Diversas versiones desde Moscú
Cuando las tropas soviéticas toman Budapest encuentran a unos 100.000 judíos todavía con vida. El 16 de enero de 1945, al Gobierno sueco se le notifica que Wallenberg se encuentra bajo protección rusa. “No sé si soy su huésped o su prisionero”, bromeaba Wallenberg. Poco después su huella se pierde. Según Moscú, Wallenberg ha caído a manos de fascistas húngaros.
La realidad es que fue tomado prisionero y trasladado a la capital moscovita. Se lo acusa de espía de Estados Unidos y de colaborar con los nacionalsocialistas. “Esto se sabe por los protocolos de oficiales soviéticos del Comisariado del Pueblo que intentaron que colaborara con ellos como informante”, explica Völklein que ha investigado en archivos rusos.
Otros historiadores, en cambio, son de la opinión que no fueron las actividades de espionaje lo que selló el destino de Wallenberg, sino su relación familiar con el grupo empresarial Wallenberg, que durante la guerra negoció con ambos bandos. Según este análisis, los soviéticos habían querido usar a Raoul Wallenberg como garantía en ciertas negociaciones con Suecia. A ello se suma que Estocolmo reaccionó muy tarde a la desaparición de su enviado. Hasta hoy no queda claro si esto se debió a condescendencia hacia Moscú o a la preocupación por conservar su estado neutral durante la Guerra Fría.

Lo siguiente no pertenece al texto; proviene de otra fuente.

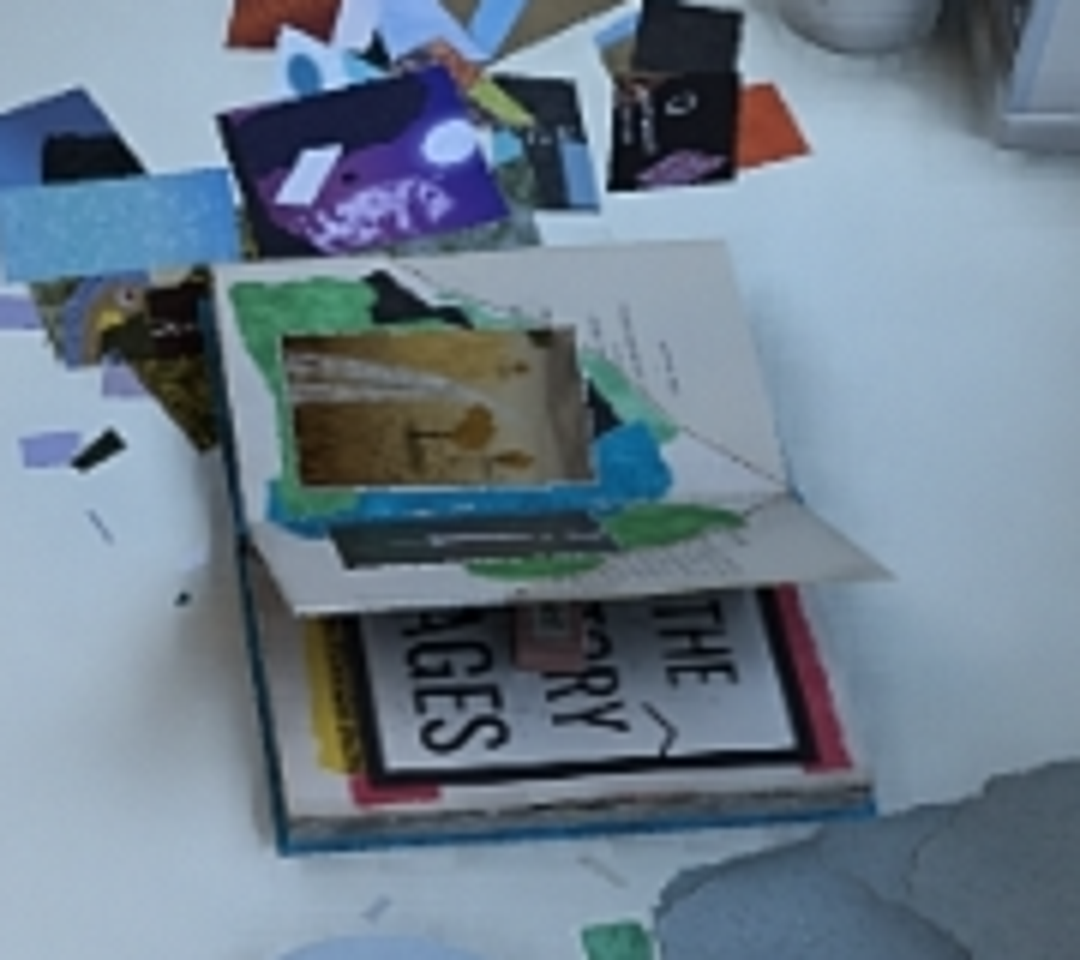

El 7 de febrero de 1957, Moscú informa a Suecia que Wallenberg había muerto en 1947 por un fallo cardíaco en el hospital del servicio secreto soviético en Lubyanka. En 1989, el Gobierno ruso entrega a la familia Wallenberg sus últimas prendas, entre éstas su pasaporte, su agenda y una cigarrera.
El maletín de Raoul Wallenberg, en bronce, en su casa natal en Kappsta, Suecia.

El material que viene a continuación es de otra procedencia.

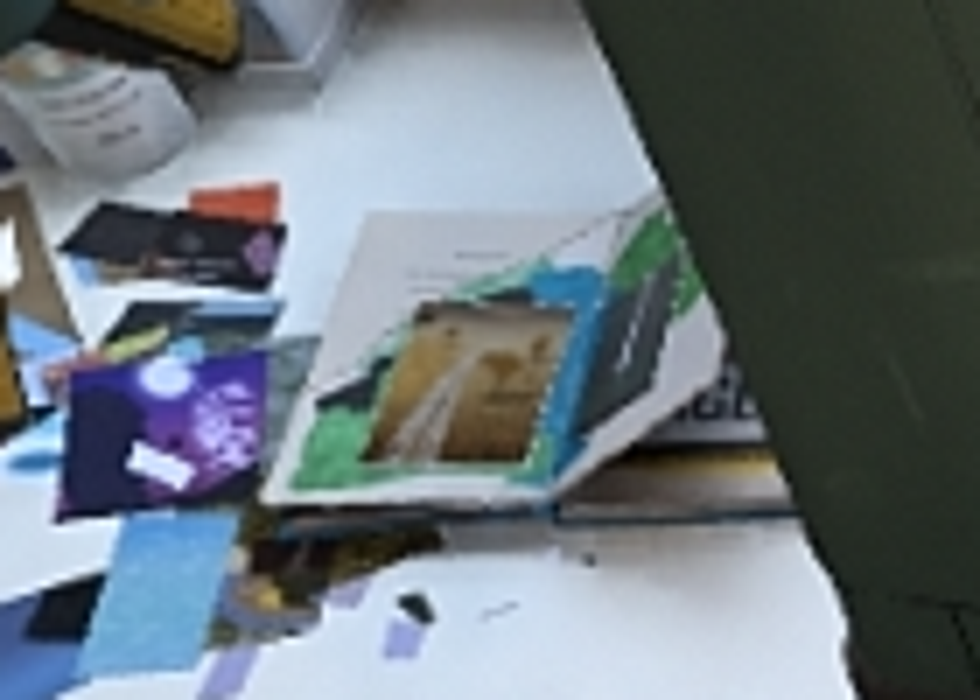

En 2001, el director de la Comisión de Rehabilitación del presidente ruso, Alexander Jakolew, declara que Wallenberg había sido ejecutado. Aunque aún no se puede acceder a todos los documentos de los archivos rusos, queda claro entretanto que Wallenberg no murió de muerte natural.

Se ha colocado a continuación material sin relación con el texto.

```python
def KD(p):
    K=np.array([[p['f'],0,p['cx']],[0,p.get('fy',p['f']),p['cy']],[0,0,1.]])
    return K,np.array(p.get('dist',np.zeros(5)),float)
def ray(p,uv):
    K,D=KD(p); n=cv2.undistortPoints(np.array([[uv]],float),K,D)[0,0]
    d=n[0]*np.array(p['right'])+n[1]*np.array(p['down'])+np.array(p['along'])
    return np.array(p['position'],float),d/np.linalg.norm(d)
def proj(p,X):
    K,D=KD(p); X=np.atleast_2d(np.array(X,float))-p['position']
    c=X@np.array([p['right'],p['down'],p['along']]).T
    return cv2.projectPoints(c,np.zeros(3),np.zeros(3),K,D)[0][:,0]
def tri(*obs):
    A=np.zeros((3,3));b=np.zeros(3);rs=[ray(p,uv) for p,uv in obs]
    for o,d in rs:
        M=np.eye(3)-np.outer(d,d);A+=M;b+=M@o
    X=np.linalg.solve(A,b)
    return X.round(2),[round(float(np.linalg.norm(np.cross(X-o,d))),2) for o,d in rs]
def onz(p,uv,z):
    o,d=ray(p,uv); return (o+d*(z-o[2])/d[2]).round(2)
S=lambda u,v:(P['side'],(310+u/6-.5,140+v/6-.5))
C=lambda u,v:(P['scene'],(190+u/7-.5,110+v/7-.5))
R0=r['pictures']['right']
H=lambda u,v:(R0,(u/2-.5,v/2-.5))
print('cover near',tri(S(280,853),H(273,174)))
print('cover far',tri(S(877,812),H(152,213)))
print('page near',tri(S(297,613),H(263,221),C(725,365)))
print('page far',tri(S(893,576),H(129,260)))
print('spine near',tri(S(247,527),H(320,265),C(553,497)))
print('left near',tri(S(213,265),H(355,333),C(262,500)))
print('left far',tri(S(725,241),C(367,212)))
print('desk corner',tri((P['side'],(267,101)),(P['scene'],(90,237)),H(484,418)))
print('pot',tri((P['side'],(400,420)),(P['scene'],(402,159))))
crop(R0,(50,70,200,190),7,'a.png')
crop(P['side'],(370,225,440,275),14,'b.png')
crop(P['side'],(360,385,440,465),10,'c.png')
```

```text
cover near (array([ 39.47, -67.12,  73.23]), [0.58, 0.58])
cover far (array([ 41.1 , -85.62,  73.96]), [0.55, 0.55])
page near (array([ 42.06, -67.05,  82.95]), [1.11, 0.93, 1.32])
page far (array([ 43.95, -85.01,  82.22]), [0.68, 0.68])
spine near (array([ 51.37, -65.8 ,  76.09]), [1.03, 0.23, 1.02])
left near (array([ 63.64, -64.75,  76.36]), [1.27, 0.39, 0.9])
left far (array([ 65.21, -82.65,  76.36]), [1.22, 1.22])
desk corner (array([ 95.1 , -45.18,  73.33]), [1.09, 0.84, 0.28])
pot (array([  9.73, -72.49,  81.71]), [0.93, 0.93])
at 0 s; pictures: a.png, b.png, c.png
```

Su historia ha nutrido libros y películas, postmortem ha sido declarado “Justo entre las Naciones” por Yad Vashem; ha recibido el Premio europeo de Derechos Humanos y la mayor condecoración del rey de Suecia. Y, a la entrada de la mayor sinagoga en Hungría, se encuentra una placa en honor a quien se suele denominar como “el ángel de Budapest”.